GCSE top grade boundaries

(10 Posts)
stubiff Thu 08-Sep-16 13:12:13

For those interested in the new top grade boundaries, please see here.
www.gov.uk/government/news/how-the-top-grades-will-be-awarded-in-new-gcses-in-2017

yeOldeTrout Thu 08-Sep-16 14:18:32

I can't even make sense of that.
I could understand normalising the grade distribution (O-level style).
Or grade = threshold for knowledge (previous GCSE style).
This seems 2 b a weird mash up of both systems!

tiggytape Thu 08-Sep-16 18:18:15

It seems to say that if you would have got an A or an A* under the old system, you will now get a 7 or an 8 or a 9.

And the less clear part:
Does it mean that instead of bluntly awarding the top 20% of A and A* pupils (now the 7 and above group) a grade 9, they will instead tweak the number of grade 9's so that they continue to reflect the differing proportions of A* grades by subject (GCSE Latin for example traditionally has a huge % of pupils gaining an A* whereas in subjects like maths and English - it would be lower)?

hesterton Thu 08-Sep-16 18:21:51

Latin gets high marks because it attracts academic students who will a hive high grades across the board. Why would they choose Latin now? It may be their only B even with the same effort and ability as other subjects.

tiggytape Thu 08-Sep-16 18:25:19

One of the consultation documents outlines it a bit more:

"The tailored approach uses a formula that would result in, across all subjects, close to 20% of those awarded a grade 7 or above being awarded a grade 9.
The formula used to achieve this outcome is: Percentage of those achieving at least grade 7 who should be awarded grade 9 = 7% + 0.5× (percentage of candidates awarded grade 7 or above).
This differs from our previously announced ‘20% approach’ which would have meant that,for each qualification, the top 20% of those who got grade 7 or above would get a grade 9."

tiggytape Thu 08-Sep-16 18:35:10

It won't be a B though hesteron. A grade B now becomes a grade 5 or 6.
If they would have got at least an A under the old system, they'll get at least a grade 7 under the new one.

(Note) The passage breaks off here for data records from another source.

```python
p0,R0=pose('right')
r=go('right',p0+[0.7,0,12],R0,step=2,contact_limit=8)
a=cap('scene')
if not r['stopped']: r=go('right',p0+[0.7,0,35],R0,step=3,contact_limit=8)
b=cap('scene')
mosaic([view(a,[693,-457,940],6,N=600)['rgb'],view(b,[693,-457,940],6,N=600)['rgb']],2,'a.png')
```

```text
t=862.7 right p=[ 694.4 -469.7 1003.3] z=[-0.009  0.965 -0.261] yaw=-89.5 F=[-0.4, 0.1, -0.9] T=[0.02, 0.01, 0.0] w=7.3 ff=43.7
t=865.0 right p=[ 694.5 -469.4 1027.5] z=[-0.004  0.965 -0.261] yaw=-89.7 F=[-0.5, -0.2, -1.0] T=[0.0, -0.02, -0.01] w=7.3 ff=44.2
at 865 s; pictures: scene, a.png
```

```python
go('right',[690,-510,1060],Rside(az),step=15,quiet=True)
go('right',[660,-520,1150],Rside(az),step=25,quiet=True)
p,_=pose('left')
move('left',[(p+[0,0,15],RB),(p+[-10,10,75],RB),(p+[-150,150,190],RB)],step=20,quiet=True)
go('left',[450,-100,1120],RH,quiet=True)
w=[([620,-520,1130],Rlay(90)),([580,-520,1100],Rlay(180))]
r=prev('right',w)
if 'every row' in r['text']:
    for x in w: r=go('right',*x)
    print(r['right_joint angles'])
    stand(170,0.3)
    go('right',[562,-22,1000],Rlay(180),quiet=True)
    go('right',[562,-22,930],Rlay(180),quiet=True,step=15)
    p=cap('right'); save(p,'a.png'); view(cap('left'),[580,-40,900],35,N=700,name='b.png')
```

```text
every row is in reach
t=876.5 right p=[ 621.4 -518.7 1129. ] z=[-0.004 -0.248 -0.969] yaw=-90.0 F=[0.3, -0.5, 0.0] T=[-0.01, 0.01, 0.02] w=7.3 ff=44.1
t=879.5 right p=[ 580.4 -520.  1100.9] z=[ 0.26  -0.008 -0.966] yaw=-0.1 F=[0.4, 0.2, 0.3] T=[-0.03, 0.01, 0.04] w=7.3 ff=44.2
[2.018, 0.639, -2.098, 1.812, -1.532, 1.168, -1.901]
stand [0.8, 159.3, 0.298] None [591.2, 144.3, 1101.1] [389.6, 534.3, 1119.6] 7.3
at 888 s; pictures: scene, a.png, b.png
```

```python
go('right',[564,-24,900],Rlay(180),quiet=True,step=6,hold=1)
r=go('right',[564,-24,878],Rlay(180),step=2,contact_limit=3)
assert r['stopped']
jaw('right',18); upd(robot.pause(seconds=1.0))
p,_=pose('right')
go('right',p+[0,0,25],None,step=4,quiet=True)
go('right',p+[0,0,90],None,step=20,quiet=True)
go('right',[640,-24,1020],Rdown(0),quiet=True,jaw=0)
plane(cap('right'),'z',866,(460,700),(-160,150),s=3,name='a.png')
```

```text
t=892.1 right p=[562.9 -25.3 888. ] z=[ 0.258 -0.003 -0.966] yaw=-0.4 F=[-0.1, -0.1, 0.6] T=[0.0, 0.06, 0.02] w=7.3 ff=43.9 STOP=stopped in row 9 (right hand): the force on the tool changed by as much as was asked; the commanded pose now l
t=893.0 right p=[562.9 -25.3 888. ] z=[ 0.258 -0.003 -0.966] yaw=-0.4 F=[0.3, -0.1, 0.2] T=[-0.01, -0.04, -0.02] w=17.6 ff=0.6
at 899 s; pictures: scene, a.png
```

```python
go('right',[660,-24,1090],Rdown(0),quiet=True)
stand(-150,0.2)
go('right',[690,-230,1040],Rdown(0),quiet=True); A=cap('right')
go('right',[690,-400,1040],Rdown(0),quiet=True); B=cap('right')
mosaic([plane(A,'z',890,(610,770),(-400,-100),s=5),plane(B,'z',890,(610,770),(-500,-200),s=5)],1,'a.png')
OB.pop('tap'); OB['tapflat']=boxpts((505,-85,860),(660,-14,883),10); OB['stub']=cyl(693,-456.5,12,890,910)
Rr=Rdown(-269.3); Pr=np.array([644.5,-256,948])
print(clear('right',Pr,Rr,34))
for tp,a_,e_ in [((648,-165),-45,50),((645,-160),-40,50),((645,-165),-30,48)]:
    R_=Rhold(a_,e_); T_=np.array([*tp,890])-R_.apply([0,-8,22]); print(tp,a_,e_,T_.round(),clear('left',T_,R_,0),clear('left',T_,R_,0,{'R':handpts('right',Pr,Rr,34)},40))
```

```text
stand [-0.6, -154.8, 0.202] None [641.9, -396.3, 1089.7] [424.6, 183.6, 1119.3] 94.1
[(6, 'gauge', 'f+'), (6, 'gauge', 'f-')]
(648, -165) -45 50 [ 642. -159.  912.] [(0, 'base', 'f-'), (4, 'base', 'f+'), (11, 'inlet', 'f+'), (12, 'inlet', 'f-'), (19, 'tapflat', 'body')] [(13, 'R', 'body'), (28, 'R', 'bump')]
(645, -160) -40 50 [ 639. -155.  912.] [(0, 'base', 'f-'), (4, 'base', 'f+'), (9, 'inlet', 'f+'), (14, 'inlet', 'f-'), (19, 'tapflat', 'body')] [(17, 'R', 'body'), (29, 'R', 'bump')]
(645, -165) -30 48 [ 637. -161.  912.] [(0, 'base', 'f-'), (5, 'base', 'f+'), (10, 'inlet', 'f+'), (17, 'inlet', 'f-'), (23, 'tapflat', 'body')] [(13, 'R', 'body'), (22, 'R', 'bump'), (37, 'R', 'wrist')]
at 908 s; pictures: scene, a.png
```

The real issue looks like maths. Fewer pupils will get the top grade now in relation to subjects like English Language plus they've made the course much more difficult - adding some A Level content to the curriculum. Currently 8.8% of pupils get A* in maths. Under the new system only 3.7% will get a grade 9 (it would have been 4.2% of not for today's tweaking announcement).

hesterton Thu 08-Sep-16 18:40:28

Really useful, thanks Tiggy.

tiggytape Thu 08-Sep-16 18:55:24

I think it's going to take some getting used to hester for everyone

I doubt for example many pupils are going to get a string of grade 9's in the same way that some got a string of A* grades under the old system.
We'll all have to get used to a grade 7 or 8 being really good, a grade 9 being exceptional.

High attaining children may feel disappointed not to be able to have all top, top grades but I think it is hard for the others too.

A grade 6 is equivalent of a high grade B but doesn't quite have the same ring to it somehow (getting a 6 when 9 is the highest doesn't sound as good as a top grade B just a few points off an A)

And a pass (grade 5) will be set at the old 'low grade B - high grade C' standard but, again, it doesn't sound as good (scraping a B grade sounds so much better than being awarded a grade 5 where grade 9 is the highest).
It will also mean that those who used to scrape a low C and therefore a pass will, in future years, not be deemed to have passed well at all. A low grade C will be a grade 4 which won't be classed as the target pass grade.

yeOldeTrout Thu 08-Sep-16 19:30:39

3.7 or 4.2, they both round to 4. <shrug>

tiggytape Thu 08-Sep-16 19:36:25

I think it is a difference of around 3000 pupils so them at least it might be a disappointment.